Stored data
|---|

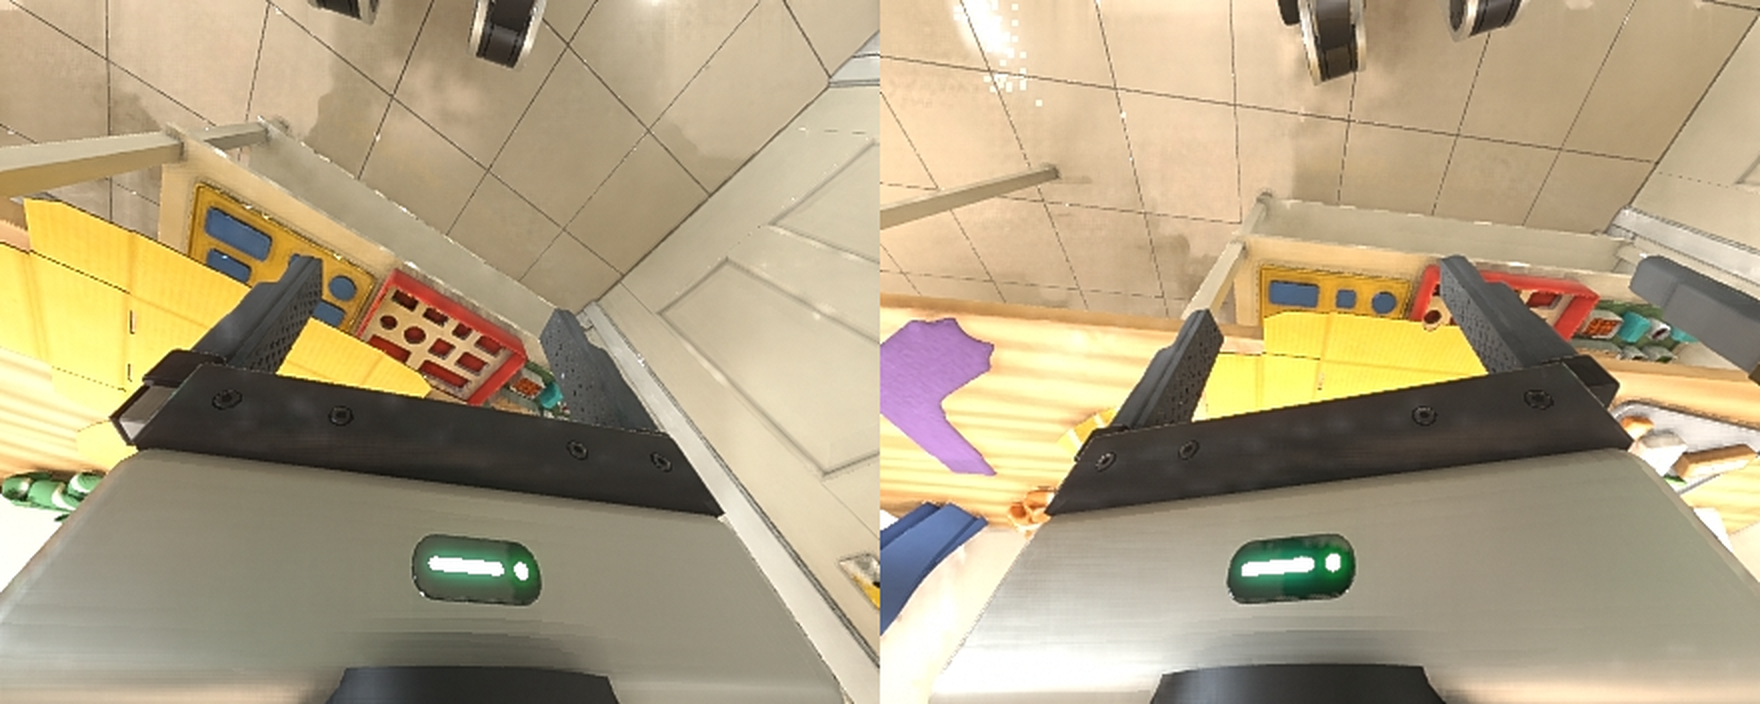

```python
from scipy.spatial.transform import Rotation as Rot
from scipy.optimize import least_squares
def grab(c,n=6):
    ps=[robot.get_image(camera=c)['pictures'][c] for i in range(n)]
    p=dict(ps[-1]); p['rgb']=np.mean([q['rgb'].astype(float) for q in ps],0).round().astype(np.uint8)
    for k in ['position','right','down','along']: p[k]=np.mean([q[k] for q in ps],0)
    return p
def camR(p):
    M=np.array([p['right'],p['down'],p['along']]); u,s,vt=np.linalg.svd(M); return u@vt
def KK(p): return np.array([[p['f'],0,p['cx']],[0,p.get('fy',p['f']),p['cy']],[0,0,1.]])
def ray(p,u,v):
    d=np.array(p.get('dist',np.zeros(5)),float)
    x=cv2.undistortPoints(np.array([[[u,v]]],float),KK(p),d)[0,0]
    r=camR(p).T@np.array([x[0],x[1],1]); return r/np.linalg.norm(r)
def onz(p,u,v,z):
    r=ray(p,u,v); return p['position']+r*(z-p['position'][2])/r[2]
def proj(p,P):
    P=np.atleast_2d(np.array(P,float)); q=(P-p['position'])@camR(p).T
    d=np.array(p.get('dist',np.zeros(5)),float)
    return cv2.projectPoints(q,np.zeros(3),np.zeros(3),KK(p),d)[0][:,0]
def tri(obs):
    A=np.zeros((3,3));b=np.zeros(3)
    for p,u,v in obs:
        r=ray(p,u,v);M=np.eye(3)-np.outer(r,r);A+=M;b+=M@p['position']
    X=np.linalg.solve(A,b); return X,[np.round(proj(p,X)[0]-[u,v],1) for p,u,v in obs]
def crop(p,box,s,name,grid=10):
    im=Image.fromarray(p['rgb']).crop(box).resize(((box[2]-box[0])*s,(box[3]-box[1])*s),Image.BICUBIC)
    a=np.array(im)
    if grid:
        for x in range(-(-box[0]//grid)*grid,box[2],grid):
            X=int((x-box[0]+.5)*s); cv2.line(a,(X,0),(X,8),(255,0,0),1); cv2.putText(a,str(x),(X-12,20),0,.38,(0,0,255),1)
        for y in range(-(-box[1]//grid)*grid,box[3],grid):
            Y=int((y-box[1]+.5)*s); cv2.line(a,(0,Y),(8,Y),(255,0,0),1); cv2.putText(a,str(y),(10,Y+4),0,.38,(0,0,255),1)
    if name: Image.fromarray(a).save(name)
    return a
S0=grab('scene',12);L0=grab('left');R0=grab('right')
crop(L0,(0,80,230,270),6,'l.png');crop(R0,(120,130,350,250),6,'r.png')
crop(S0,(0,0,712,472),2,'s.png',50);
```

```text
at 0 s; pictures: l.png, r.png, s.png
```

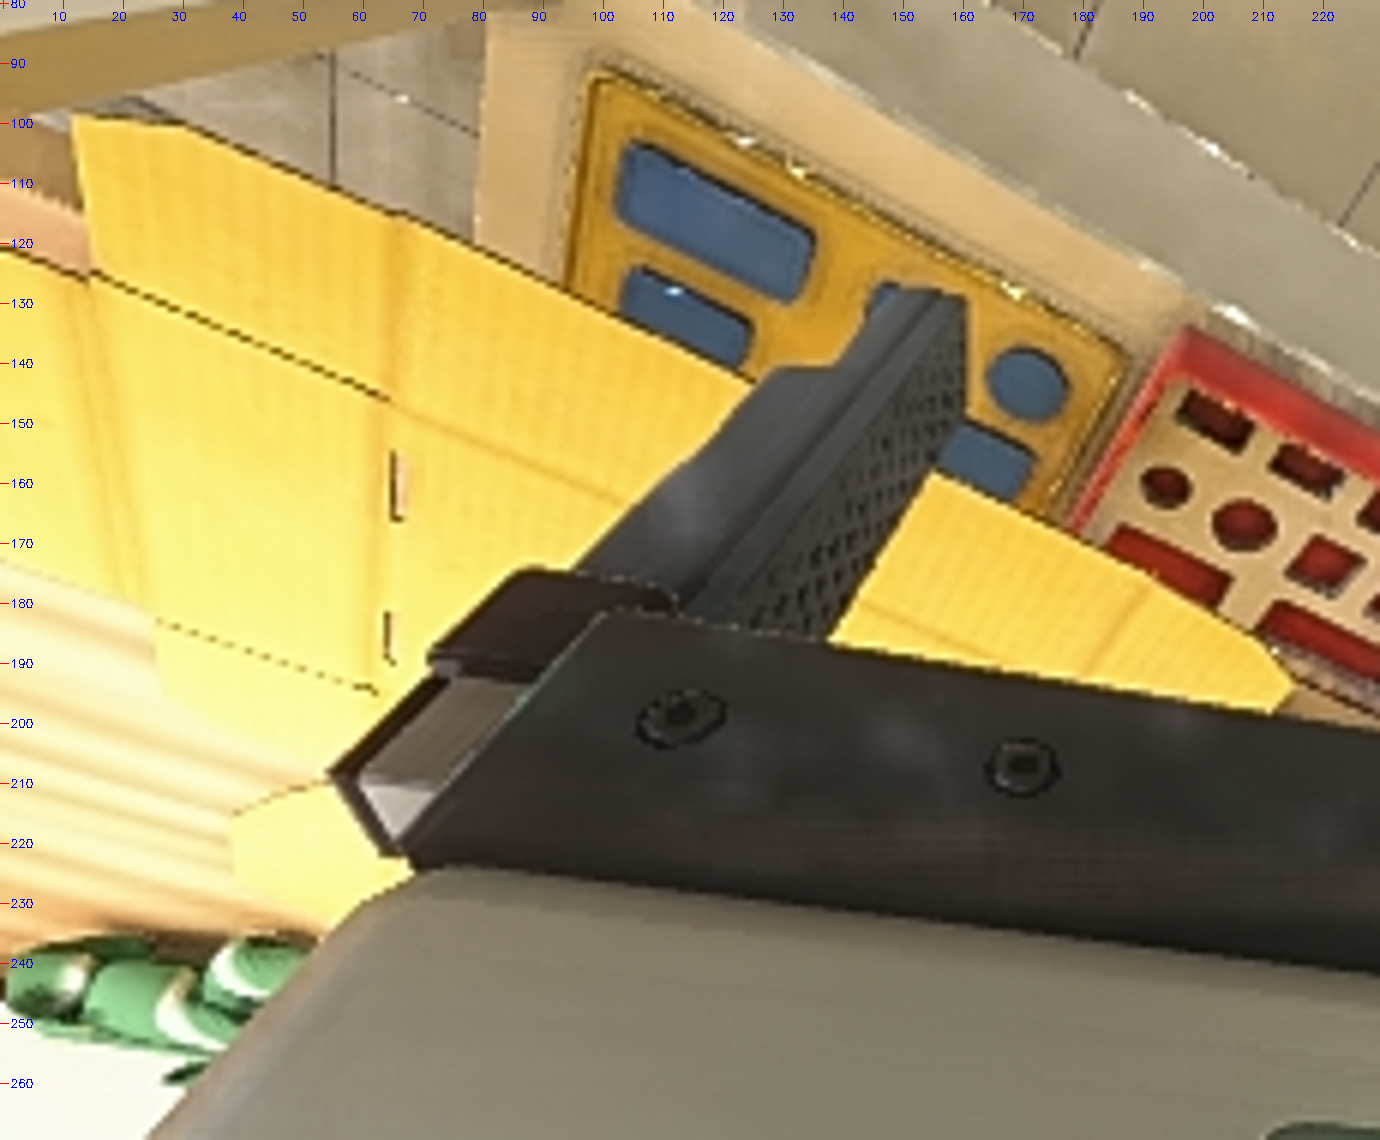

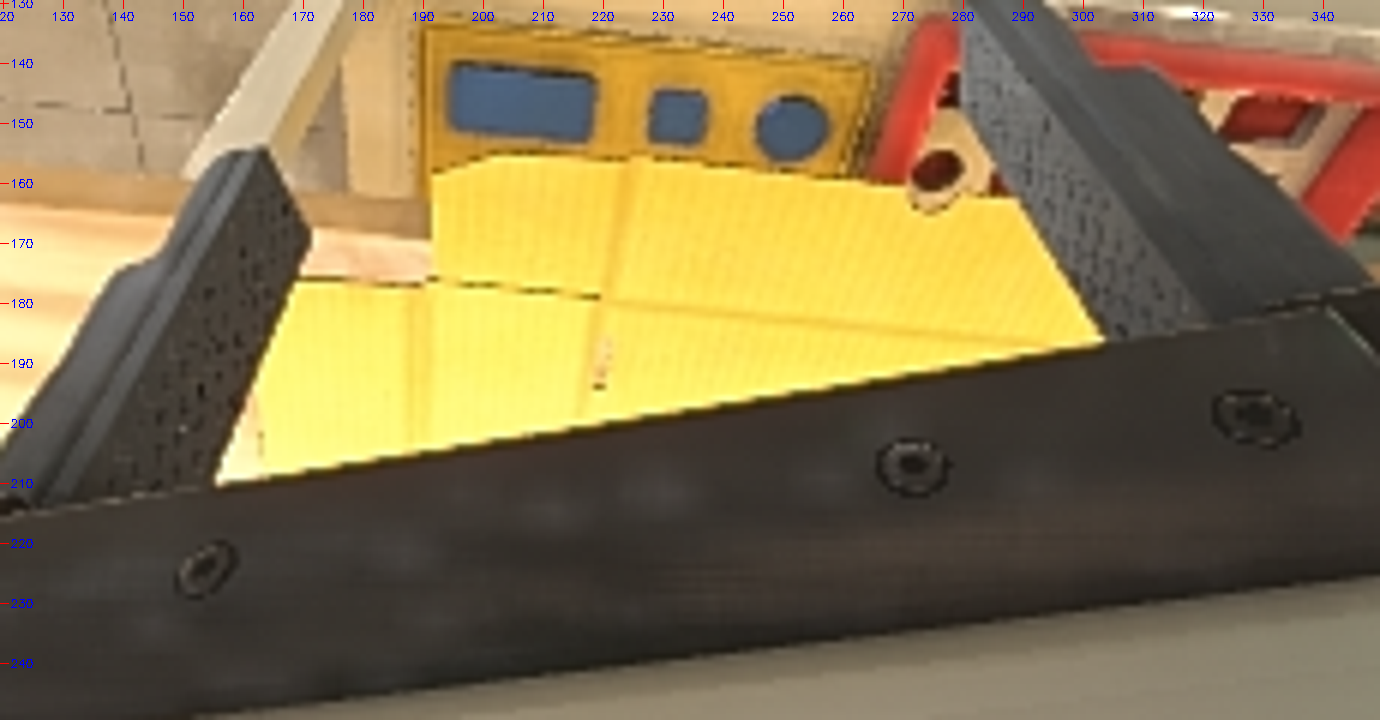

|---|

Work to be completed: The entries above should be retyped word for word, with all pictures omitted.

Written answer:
```python
from scipy.spatial.transform import Rotation as Rot
from scipy.optimize import least_squares
def grab(c,n=6):
    ps=[robot.get_image(camera=c)['pictures'][c] for i in range(n)]
    p=dict(ps[-1]); p['rgb']=np.mean([q['rgb'].astype(float) for q in ps],0).round().astype(np.uint8)
    for k in ['position','right','down','along']: p[k]=np.mean([q[k] for q in ps],0)
    return p
def camR(p):
    M=np.array([p['right'],p['down'],p['along']]); u,s,vt=np.linalg.svd(M); return u@vt
def KK(p): return np.array([[p['f'],0,p['cx']],[0,p.get('fy',p['f']),p['cy']],[0,0,1.]])
def ray(p,u,v):
    d=np.array(p.get('dist',np.zeros(5)),float)
    x=cv2.undistortPoints(np.array([[[u,v]]],float),KK(p),d)[0,0]
    r=camR(p).T@np.array([x[0],x[1],1]); return r/np.linalg.norm(r)
def onz(p,u,v,z):
    r=ray(p,u,v); return p['position']+r*(z-p['position'][2])/r[2]
def proj(p,P):
    P=np.atleast_2d(np.array(P,float)); q=(P-p['position'])@camR(p).T
    d=np.array(p.get('dist',np.zeros(5)),float)
    return cv2.projectPoints(q,np.zeros(3),np.zeros(3),KK(p),d)[0][:,0]
def tri(obs):
    A=np.zeros((3,3));b=np.zeros(3)
    for p,u,v in obs:
        r=ray(p,u,v);M=np.eye(3)-np.outer(r,r);A+=M;b+=M@p['position']
    X=np.linalg.solve(A,b); return X,[np.round(proj(p,X)[0]-[u,v],1) for p,u,v in obs]
def crop(p,box,s,name,grid=10):
    im=Image.fromarray(p['rgb']).crop(box).resize(((box[2]-box[0])*s,(box[3]-box[1])*s),Image.BICUBIC)
    a=np.array(im)
    if grid:
        for x in range(-(-box[0]//grid)*grid,box[2],grid):
            X=int((x-box[0]+.5)*s); cv2.line(a,(X,0),(X,8),(255,0,0),1); cv2.putText(a,str(x),(X-12,20),0,.38,(0,0,255),1)
        for y in range(-(-box[1]//grid)*grid,box[3],grid):
            Y=int((y-box[1]+.5)*s); cv2.line(a,(0,Y),(8,Y),(255,0,0),1); cv2.putText(a,str(y),(10,Y+4),0,.38,(0,0,255),1)
    if name: Image.fromarray(a).save(name)
    return a
S0=grab('scene',12);L0=grab('left');R0=grab('right')
crop(L0,(0,80,230,270),6,'l.png');crop(R0,(120,130,350,250),6,'r.png')
crop(S0,(0,0,712,472),2,'s.png',50);
```

```text
at 0 s; pictures: l.png, r.png, s.png
```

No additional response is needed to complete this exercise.